In standard Traveller the galaxy is only 1 parsec thick, in real life the Milky Way is around 3 hundred parsecs thick. This means the entire volume of Charted Space of the game could be fit in 1/300th the space shown on, for example, travellermap.com.
To me it seems that having 3 dimensions to choose from when travelling, instead of just 2, may offer many more options to the players, as well as just making the whole experience seem more like actual space travel instead of flat ocean travel.

Anyway, I was wondering if anyone has tried running a 3D star map game, and what advantages and/or disadvantages they may have found to it.
 
The biggest difficulty I've found with a 3D map is showing it to players and having them understand it.

There are a whole bunch of ways to represent a 3D map on a 2D page. Or put it up on a computer/tablet screen to be interactive. I've even seen some really cool 3D models.

But the hard part has always been what do I give to my players and have them understand all the relationships. If we're here how where can we go next? If the bad guys are running away, where could they possibly go?

This gets worse with the more stars you try to include in your universe. T:2300 did about a subsector worth of worlds, and that seems to be the largest size I've seen effectively done.
 
worked for a while on a 3d map depiction, but after a while decided it didn't add anything to an actual game. great fun to play with, sure, "realistic" and all that sure, but irrelevant to an rpg.
 
I would probably define a subsector as standard 8pc x 10pc, but also either 9pc or 11pc deep (North/South) - i.e. the mean plane of the subsector is at the center, with stars above/below noted in the hex as either ±1 to ±4pc or ±5pc.

pretty much what I did. but depicting multiple systems in one stacked hex, and calculating all the partial jump numbers (1.4 parsecs, 1.76 parsecs, etc) and ruling what jump numbers could jump what partials, got annoying.
 
Are you planning on using your own custom setting, or some variant of the Third Imperium?

If the latter, one of the problems you will need to deal with is that 3D will change the trade and communication routes by opening up alternate route possibilities, or drying up existing ones (as connecting-worlds on existing routes might now be bypassed).
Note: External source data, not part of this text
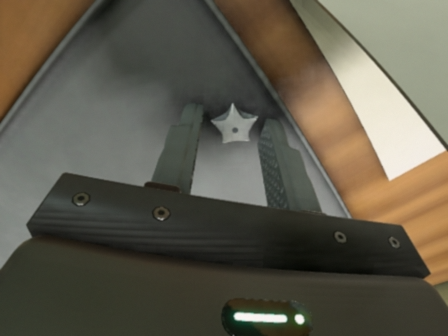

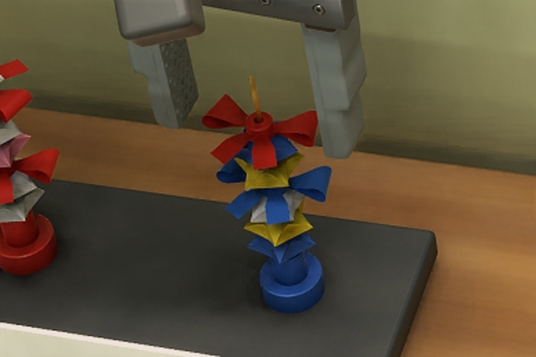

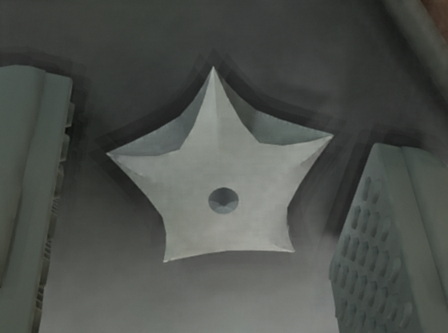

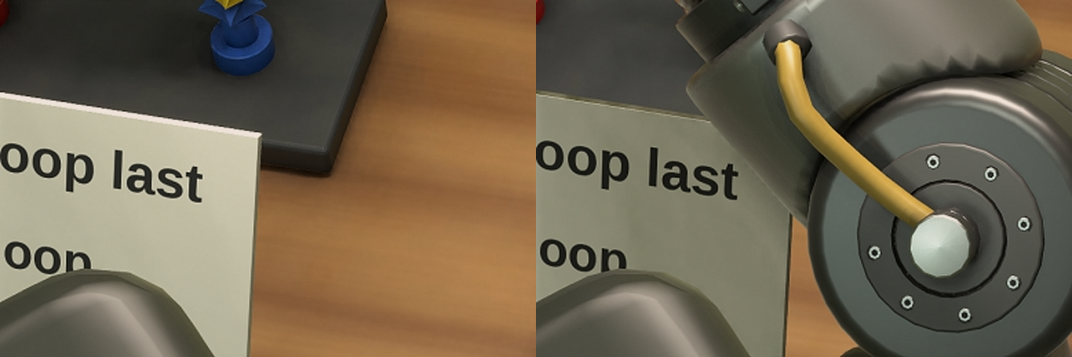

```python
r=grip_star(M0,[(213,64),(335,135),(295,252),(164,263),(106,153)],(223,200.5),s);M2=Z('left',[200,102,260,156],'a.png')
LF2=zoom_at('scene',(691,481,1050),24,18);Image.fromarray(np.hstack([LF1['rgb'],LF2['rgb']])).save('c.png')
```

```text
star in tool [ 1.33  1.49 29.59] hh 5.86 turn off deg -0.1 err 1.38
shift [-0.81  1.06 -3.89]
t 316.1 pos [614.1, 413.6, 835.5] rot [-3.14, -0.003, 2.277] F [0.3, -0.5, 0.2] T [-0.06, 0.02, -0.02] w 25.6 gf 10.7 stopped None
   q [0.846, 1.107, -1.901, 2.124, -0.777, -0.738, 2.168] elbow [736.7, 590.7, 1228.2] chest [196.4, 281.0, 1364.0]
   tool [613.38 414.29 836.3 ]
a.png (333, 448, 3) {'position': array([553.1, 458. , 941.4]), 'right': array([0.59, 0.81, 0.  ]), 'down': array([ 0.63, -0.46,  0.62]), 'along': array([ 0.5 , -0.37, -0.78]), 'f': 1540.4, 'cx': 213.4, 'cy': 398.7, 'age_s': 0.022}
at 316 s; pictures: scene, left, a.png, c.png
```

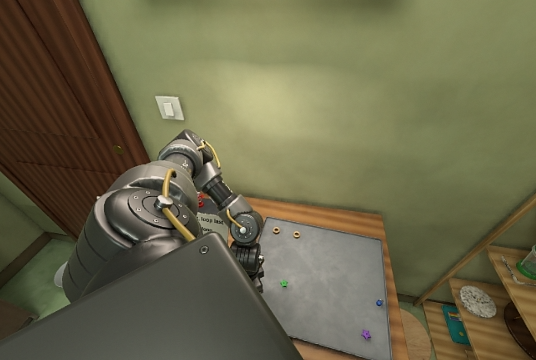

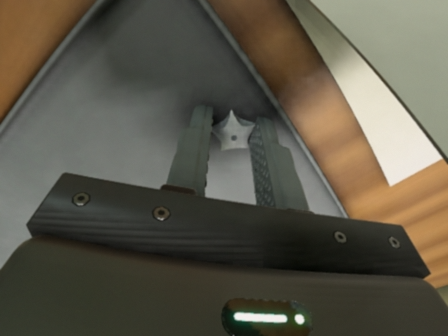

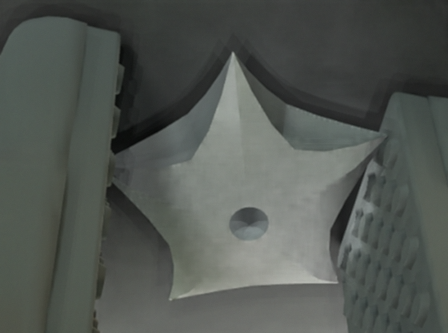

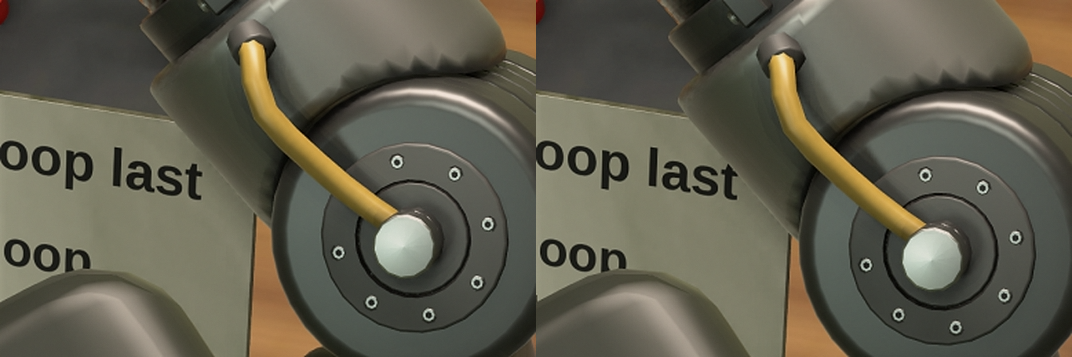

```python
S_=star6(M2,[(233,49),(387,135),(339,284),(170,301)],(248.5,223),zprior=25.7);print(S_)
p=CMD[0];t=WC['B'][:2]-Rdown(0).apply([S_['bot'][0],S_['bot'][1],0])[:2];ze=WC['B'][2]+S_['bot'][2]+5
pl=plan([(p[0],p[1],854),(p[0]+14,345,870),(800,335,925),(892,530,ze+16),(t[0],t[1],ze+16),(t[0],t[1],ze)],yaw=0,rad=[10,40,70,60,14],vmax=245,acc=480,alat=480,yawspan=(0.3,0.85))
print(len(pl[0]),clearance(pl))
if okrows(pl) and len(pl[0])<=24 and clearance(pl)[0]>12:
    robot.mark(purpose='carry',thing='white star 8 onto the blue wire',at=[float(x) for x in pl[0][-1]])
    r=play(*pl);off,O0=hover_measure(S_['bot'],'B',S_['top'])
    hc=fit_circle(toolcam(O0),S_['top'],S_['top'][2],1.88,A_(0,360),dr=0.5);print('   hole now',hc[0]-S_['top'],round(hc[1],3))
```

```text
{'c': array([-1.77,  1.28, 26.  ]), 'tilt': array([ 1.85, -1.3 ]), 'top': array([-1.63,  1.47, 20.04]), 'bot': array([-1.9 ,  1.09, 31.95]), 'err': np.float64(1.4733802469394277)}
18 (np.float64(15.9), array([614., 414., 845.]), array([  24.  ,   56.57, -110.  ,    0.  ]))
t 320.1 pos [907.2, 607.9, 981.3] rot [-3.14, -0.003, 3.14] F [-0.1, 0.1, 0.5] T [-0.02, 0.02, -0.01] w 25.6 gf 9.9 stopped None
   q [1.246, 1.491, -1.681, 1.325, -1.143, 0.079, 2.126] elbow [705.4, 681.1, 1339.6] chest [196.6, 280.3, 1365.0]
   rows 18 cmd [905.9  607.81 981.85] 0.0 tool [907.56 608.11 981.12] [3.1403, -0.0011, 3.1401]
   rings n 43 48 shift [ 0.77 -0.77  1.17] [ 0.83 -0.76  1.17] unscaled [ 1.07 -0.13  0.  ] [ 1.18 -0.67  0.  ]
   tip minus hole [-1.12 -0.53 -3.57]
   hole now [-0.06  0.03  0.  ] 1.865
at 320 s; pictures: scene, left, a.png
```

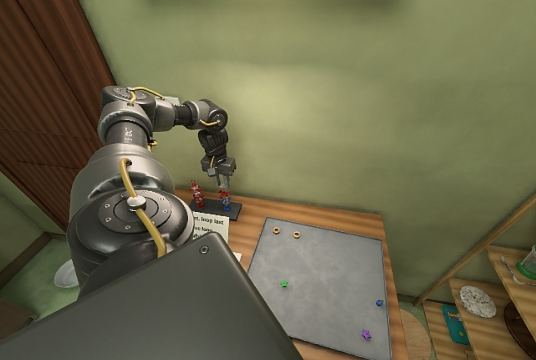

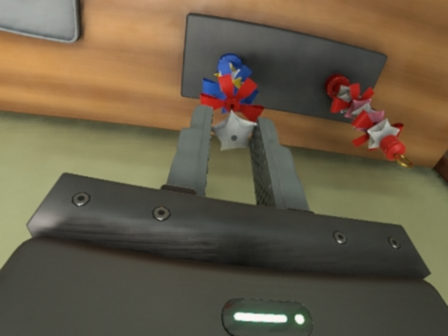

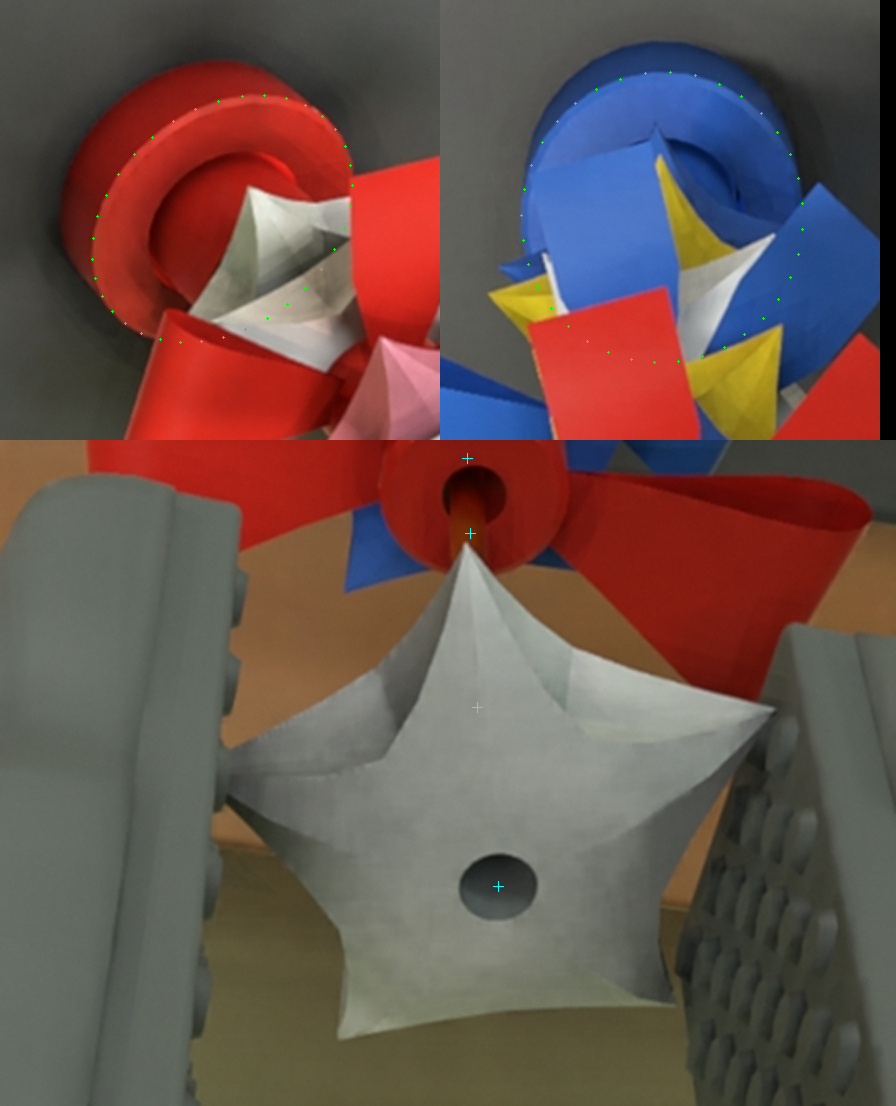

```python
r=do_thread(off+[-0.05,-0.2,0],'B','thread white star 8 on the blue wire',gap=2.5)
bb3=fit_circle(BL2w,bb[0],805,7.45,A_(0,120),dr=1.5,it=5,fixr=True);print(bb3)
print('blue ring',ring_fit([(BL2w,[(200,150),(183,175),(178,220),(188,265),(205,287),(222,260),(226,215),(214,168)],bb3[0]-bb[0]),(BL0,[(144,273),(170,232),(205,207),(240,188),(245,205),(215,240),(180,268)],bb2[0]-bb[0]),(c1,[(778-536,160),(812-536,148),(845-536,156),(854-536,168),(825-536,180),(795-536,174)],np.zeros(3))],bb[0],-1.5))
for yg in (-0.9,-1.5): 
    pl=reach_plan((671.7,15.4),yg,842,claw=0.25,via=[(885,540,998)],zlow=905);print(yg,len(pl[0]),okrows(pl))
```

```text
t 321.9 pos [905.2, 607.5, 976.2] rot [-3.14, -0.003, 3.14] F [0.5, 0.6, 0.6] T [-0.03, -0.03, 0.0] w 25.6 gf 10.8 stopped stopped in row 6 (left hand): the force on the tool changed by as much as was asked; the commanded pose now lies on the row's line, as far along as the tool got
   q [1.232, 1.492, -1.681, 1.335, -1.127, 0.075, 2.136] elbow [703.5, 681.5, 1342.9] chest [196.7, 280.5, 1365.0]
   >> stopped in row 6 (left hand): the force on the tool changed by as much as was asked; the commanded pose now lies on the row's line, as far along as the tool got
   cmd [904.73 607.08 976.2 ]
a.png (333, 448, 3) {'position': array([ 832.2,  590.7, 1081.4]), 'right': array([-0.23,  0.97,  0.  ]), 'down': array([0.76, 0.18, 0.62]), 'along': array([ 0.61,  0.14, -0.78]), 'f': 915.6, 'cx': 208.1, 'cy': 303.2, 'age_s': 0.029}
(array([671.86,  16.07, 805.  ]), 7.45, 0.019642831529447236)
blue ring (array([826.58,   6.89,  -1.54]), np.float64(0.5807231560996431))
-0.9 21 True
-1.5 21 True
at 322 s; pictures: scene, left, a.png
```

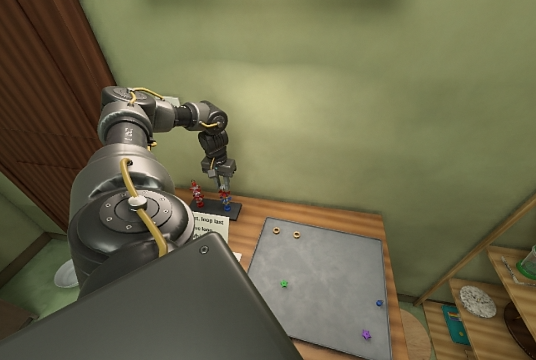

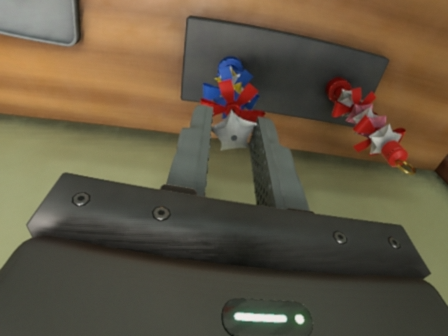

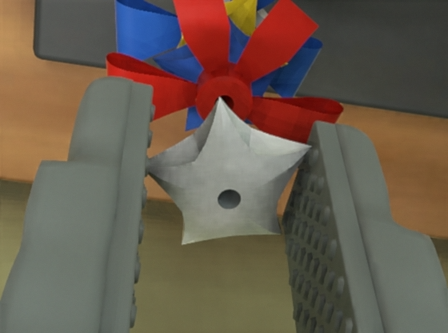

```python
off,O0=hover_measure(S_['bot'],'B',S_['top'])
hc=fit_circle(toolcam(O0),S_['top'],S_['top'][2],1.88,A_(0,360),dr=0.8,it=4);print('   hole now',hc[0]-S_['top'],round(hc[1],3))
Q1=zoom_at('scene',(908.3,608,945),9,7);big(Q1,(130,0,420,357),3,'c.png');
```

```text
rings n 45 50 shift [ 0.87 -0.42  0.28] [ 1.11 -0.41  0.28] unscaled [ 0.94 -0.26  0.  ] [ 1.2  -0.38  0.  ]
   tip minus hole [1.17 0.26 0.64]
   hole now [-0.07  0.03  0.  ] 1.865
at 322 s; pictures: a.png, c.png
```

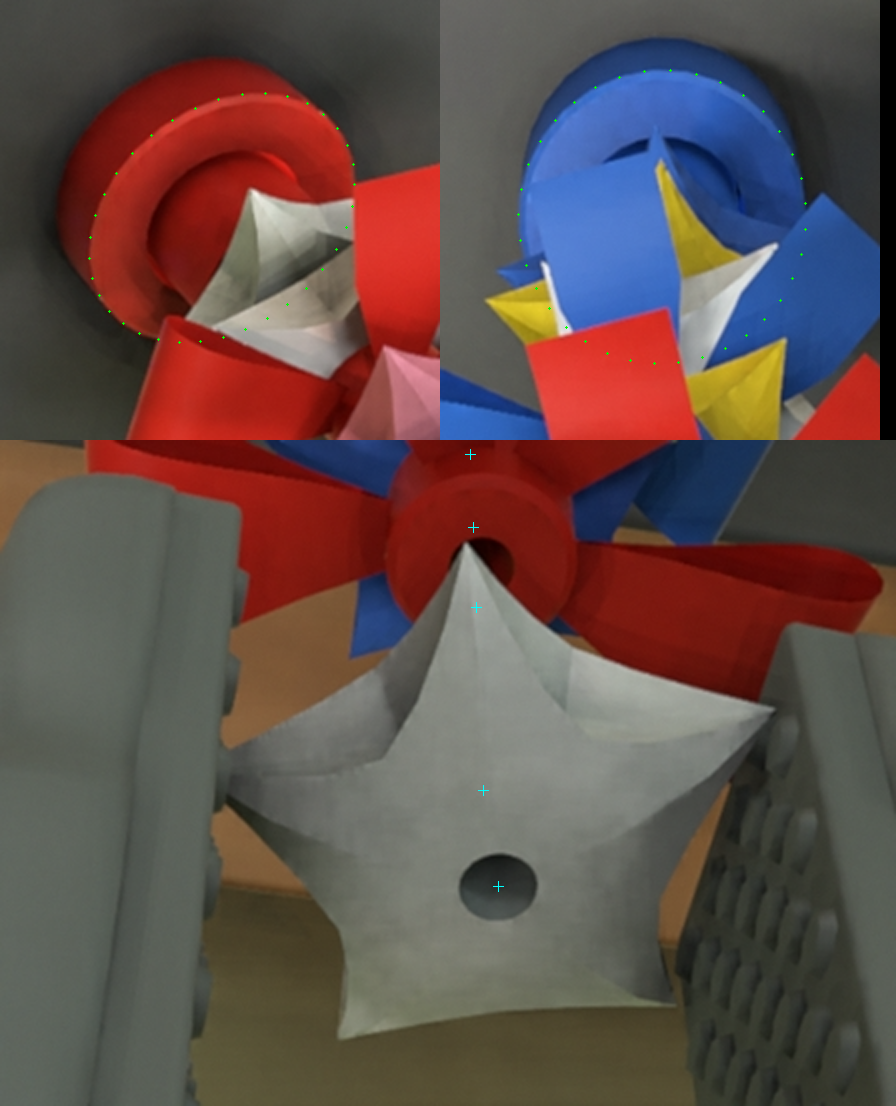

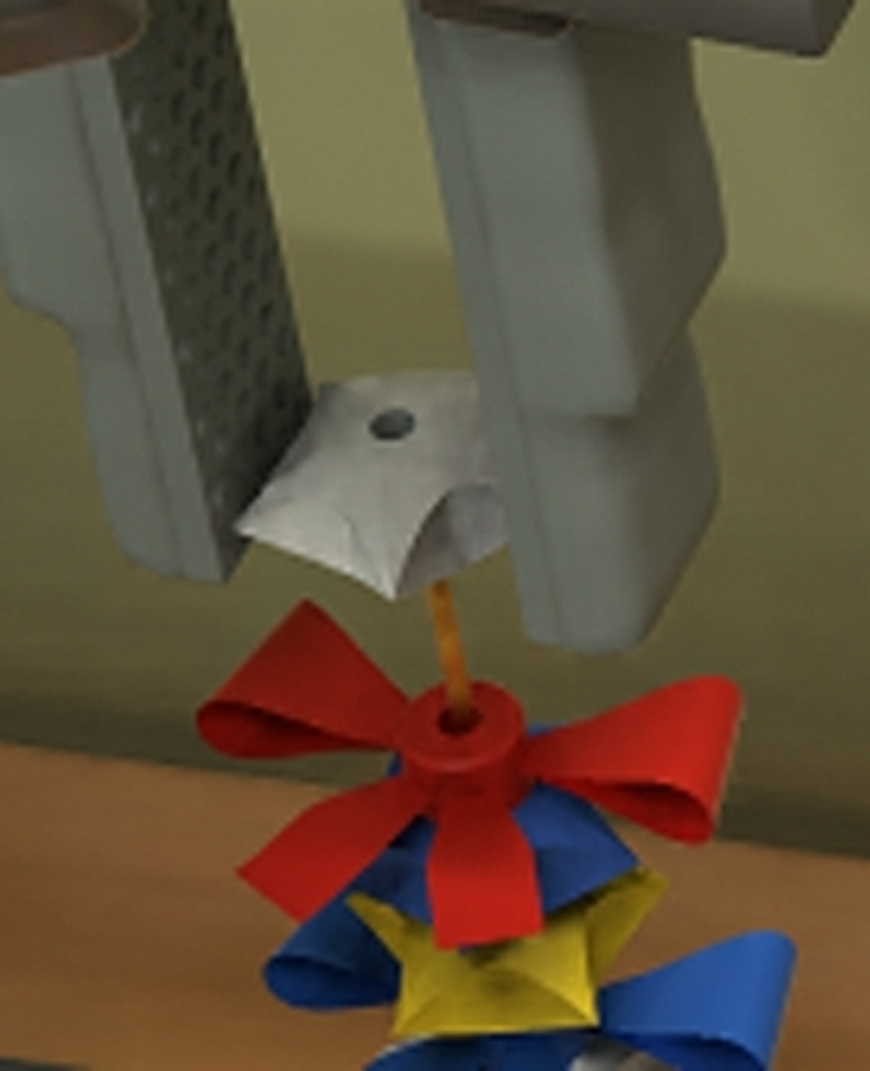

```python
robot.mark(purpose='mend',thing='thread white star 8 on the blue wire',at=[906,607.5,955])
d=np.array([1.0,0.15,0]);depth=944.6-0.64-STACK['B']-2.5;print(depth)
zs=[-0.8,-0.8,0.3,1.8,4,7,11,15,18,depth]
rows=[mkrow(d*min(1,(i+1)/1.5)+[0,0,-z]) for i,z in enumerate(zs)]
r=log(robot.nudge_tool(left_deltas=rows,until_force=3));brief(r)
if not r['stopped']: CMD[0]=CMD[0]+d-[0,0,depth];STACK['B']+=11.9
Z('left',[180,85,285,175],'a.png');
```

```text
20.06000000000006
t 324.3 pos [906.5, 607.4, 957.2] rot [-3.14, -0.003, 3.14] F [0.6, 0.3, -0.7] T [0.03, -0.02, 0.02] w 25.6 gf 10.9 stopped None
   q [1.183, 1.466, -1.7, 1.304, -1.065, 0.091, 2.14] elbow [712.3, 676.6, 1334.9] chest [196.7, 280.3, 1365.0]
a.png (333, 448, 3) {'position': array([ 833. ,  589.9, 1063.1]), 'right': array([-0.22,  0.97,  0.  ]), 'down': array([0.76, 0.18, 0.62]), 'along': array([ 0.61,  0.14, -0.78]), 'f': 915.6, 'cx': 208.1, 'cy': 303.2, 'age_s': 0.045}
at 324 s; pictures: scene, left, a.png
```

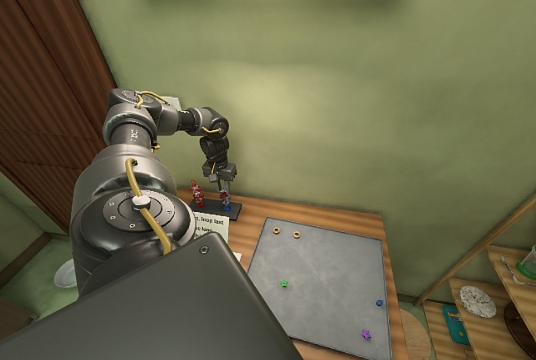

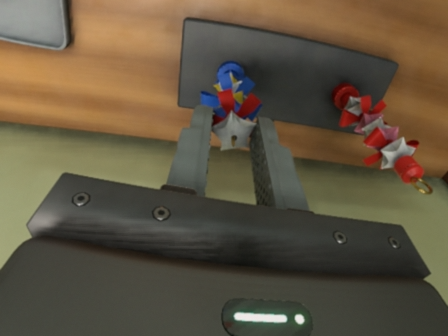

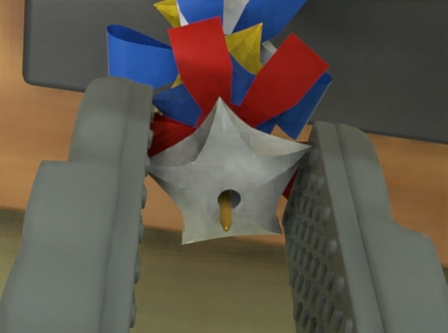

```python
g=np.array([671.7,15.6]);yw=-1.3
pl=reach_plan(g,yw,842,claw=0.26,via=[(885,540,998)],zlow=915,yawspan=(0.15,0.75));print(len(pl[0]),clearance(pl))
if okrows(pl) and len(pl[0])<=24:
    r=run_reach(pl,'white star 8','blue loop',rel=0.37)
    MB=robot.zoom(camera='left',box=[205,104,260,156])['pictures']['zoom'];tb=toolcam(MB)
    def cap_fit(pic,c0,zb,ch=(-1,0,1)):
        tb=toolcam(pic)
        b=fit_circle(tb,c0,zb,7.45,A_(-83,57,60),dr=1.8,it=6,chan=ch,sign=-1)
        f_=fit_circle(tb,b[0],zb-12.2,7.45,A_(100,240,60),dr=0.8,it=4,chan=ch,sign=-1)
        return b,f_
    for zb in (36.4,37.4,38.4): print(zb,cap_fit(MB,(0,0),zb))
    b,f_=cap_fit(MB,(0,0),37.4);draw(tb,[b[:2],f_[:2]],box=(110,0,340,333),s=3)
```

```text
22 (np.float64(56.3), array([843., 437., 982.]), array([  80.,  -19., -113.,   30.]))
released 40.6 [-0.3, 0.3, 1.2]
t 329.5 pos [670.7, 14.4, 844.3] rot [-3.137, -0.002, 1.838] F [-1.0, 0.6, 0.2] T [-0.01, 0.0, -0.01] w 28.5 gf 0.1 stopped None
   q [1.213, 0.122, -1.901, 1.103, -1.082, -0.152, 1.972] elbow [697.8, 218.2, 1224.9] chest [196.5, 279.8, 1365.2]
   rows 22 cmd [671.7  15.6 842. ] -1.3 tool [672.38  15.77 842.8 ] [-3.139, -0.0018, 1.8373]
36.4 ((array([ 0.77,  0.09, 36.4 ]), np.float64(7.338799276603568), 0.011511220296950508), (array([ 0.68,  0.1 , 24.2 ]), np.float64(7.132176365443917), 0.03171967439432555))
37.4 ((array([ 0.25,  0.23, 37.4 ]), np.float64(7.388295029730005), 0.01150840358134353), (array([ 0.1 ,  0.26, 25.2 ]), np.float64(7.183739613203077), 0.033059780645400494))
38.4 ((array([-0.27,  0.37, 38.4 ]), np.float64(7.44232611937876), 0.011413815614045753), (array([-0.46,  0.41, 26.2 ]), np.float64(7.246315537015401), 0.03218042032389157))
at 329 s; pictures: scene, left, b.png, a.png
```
Additionally, you will need to consider that exiting "impassible rifts" due to low stellar density may end up having ways around them (i.e. by going over/under the low-stellar density areas).

If I were doing it using Traveller mapping conventions, I would probably define a subsector as standard 8pc x 10pc, but also either 9pc or 11pc deep (North/South) - i.e. the mean plane of the subsector is at the center, with stars above/below noted in the hex as either ±1 to ±4pc or ±5pc. Note that this means that you might have more than one star per "hex", but they might be separated one from another by several parsecs in the z-direction.

Here are some existing threads:

  1. Stellar Cartography in a 2D Universe
  2. Mapping a new universe
  3. My go at a 3D Traveller Sector map
  4. 3D Map Form
  5. 2-D vs 3-D Mapping Experiences
 
I just drop fractions. To get beyond 2pc, you need a J-3 drive, etc.

sure. but then suddenly it's much harder to get anywhere with the standard j1/j2 pc boats unless the stars are densely packed. and that's annoying too.

I found that the few players who objected to 2d space were usually satisfied with "3d is difficult to manage, we just do it this way to make it easier".
 
sure. but then suddenly it's much harder to get anywhere with the standard j1/j2 pc boats unless the stars are densely packed. and that's annoying too.

I found that the few players who objected to 2d space were usually satisfied with "3d is difficult to manage, we just do it this way to make it easier".

I've always fallen back on the "JSpace is a planar dimension created by Yaskodray psionicly."
 
I've always fallen back on the "JSpace is a planar dimension created by Yaskodray psionicly."

I like that. And I've always gone with the map is merely the jump mapping and does not reflect the real 3D space. It gets quite a bit hazy after that of course, but maps are always just a convenience to represent something else.

I've seen several star maps made subway-style, with the understanding of jump gates or other binary-style transportation systems (it is there or not there to paraphrase Yoda)
 
I like that. And I've always gone with the map is merely the jump mapping and does not reflect the real 3D space. It gets quite a bit hazy after that of course, but maps are always just a convenience to represent something else.

I've seen several star maps made subway-style, with the understanding of jump gates or other binary-style transportation systems (it is there or not there to paraphrase Yoda)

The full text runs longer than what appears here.